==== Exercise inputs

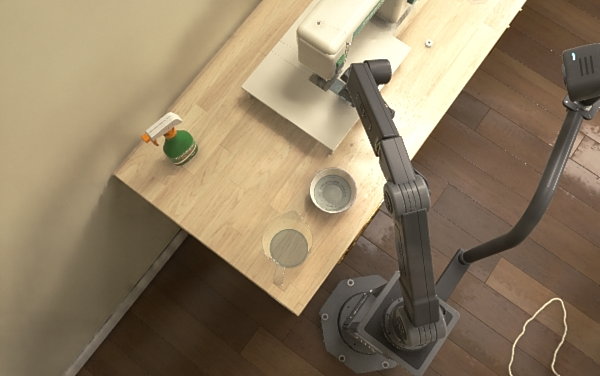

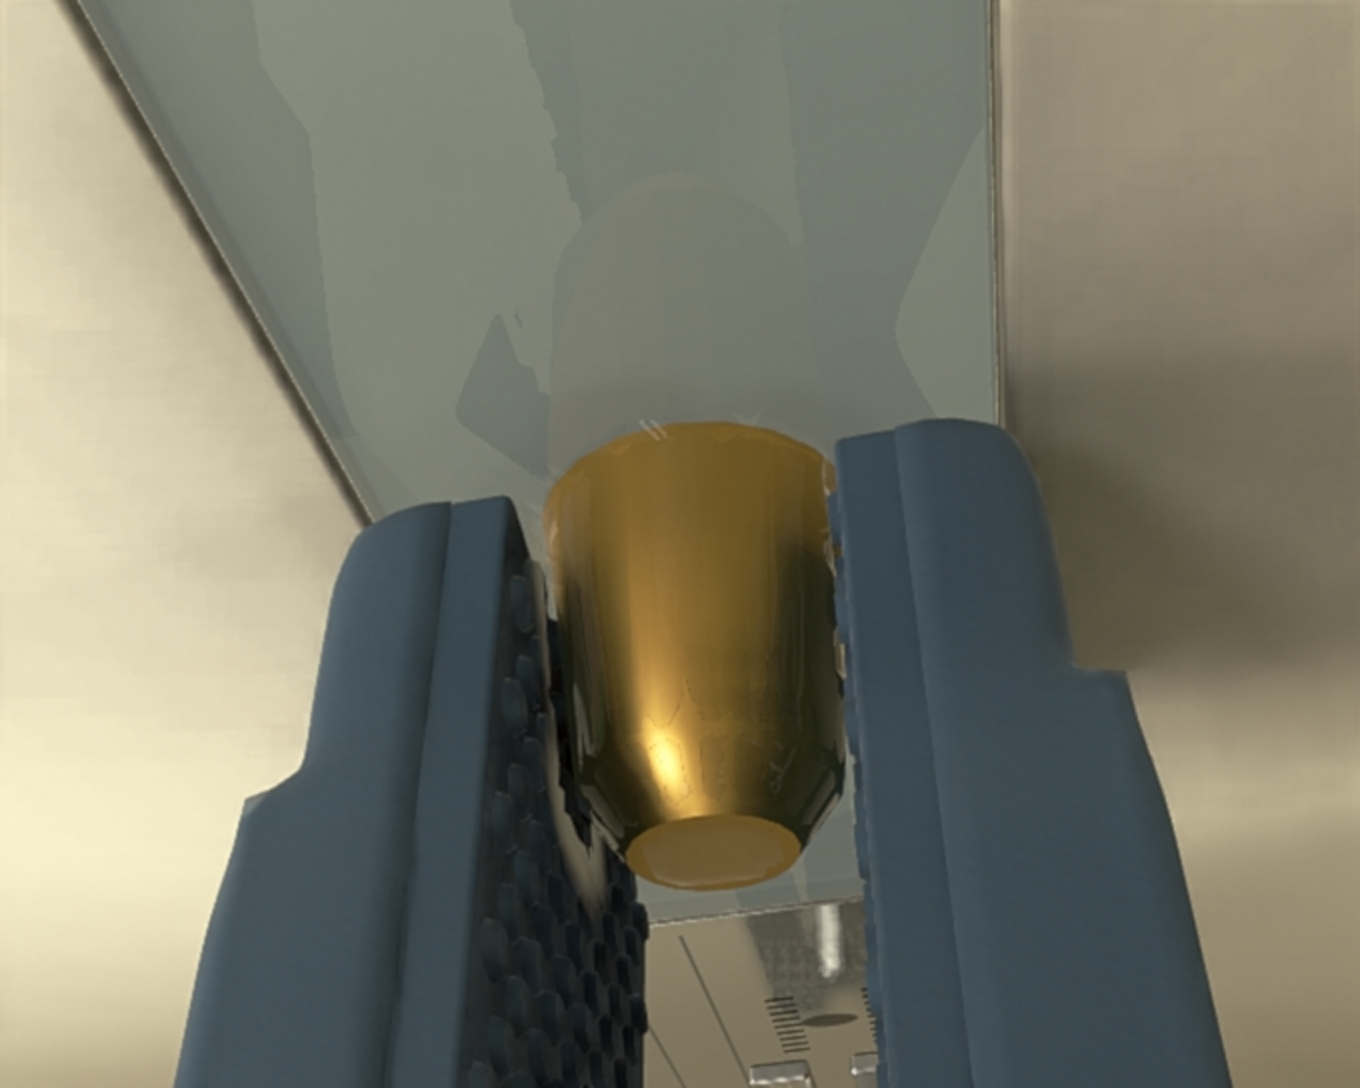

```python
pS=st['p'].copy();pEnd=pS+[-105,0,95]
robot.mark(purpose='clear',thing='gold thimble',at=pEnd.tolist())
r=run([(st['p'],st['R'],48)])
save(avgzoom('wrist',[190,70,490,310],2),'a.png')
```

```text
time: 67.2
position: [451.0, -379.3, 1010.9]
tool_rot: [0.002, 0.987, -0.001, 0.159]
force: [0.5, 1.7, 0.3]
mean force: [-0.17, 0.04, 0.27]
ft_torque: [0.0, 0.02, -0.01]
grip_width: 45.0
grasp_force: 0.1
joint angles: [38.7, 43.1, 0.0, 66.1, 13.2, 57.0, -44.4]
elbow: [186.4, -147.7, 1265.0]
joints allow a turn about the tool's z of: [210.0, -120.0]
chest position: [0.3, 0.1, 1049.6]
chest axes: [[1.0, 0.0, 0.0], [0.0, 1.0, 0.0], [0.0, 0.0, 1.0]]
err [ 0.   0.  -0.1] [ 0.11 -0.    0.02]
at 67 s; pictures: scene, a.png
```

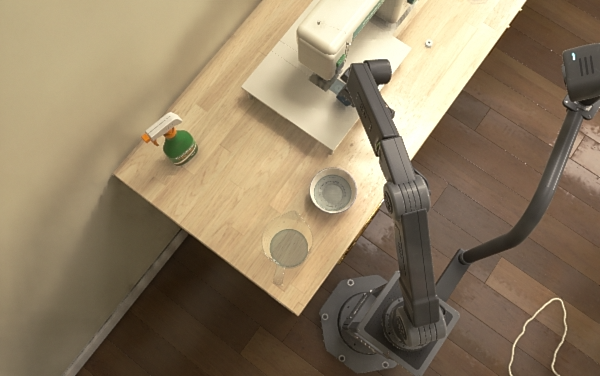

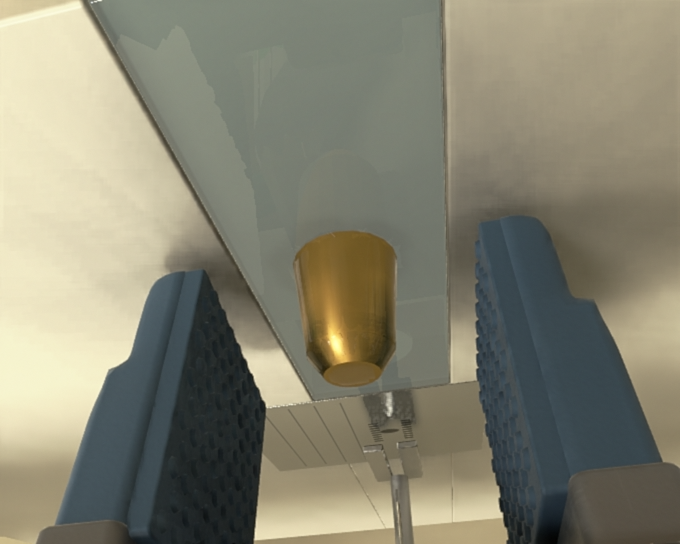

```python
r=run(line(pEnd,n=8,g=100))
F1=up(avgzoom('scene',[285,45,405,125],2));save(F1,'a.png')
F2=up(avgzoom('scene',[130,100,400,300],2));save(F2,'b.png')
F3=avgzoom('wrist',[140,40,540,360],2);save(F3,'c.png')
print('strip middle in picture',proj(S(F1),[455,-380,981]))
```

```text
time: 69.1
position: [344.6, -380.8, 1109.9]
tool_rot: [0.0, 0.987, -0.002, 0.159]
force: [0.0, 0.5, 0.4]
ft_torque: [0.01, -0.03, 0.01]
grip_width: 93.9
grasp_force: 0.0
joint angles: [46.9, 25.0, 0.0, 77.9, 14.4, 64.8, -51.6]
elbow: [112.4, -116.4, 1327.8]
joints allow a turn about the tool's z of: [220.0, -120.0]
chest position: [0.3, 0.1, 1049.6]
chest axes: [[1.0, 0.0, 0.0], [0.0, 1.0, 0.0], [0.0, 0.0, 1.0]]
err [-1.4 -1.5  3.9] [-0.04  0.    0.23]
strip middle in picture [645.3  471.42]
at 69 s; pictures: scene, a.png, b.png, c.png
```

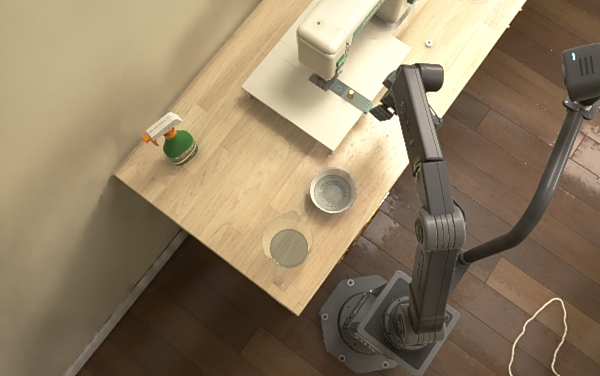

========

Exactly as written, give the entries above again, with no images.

```python
pS=st['p'].copy();pEnd=pS+[-105,0,95]
robot.mark(purpose='clear',thing='gold thimble',at=pEnd.tolist())
r=run([(st['p'],st['R'],48)])
save(avgzoom('wrist',[190,70,490,310],2),'a.png')
```

```text
time: 67.2
position: [451.0, -379.3, 1010.9]
tool_rot: [0.002, 0.987, -0.001, 0.159]
force: [0.5, 1.7, 0.3]
mean force: [-0.17, 0.04, 0.27]
ft_torque: [0.0, 0.02, -0.01]
grip_width: 45.0
grasp_force: 0.1
joint angles: [38.7, 43.1, 0.0, 66.1, 13.2, 57.0, -44.4]
elbow: [186.4, -147.7, 1265.0]
joints allow a turn about the tool's z of: [210.0, -120.0]
chest position: [0.3, 0.1, 1049.6]
chest axes: [[1.0, 0.0, 0.0], [0.0, 1.0, 0.0], [0.0, 0.0, 1.0]]
err [ 0.   0.  -0.1] [ 0.11 -0.    0.02]
at 67 s; pictures: scene, a.png
```



```python
r=run(line(pEnd,n=8,g=100))
F1=up(avgzoom('scene',[285,45,405,125],2));save(F1,'a.png')
F2=up(avgzoom('scene',[130,100,400,300],2));save(F2,'b.png')
F3=avgzoom('wrist',[140,40,540,360],2);save(F3,'c.png')
print('strip middle in picture',proj(S(F1),[455,-380,981]))
```

```text
time: 69.1
position: [344.6, -380.8, 1109.9]
tool_rot: [0.0, 0.987, -0.002, 0.159]
force: [0.0, 0.5, 0.4]
ft_torque: [0.01, -0.03, 0.01]
grip_width: 93.9
grasp_force: 0.0
joint angles: [46.9, 25.0, 0.0, 77.9, 14.4, 64.8, -51.6]
elbow: [112.4, -116.4, 1327.8]
joints allow a turn about the tool's z of: [220.0, -120.0]
chest position: [0.3, 0.1, 1049.6]
chest axes: [[1.0, 0.0, 0.0], [0.0, 1.0, 0.0], [0.0, 0.0, 1.0]]
err [-1.4 -1.5  3.9] [-0.04  0.    0.23]
strip middle in picture [645.3  471.42]
at 69 s; pictures: scene, a.png, b.png, c.png
```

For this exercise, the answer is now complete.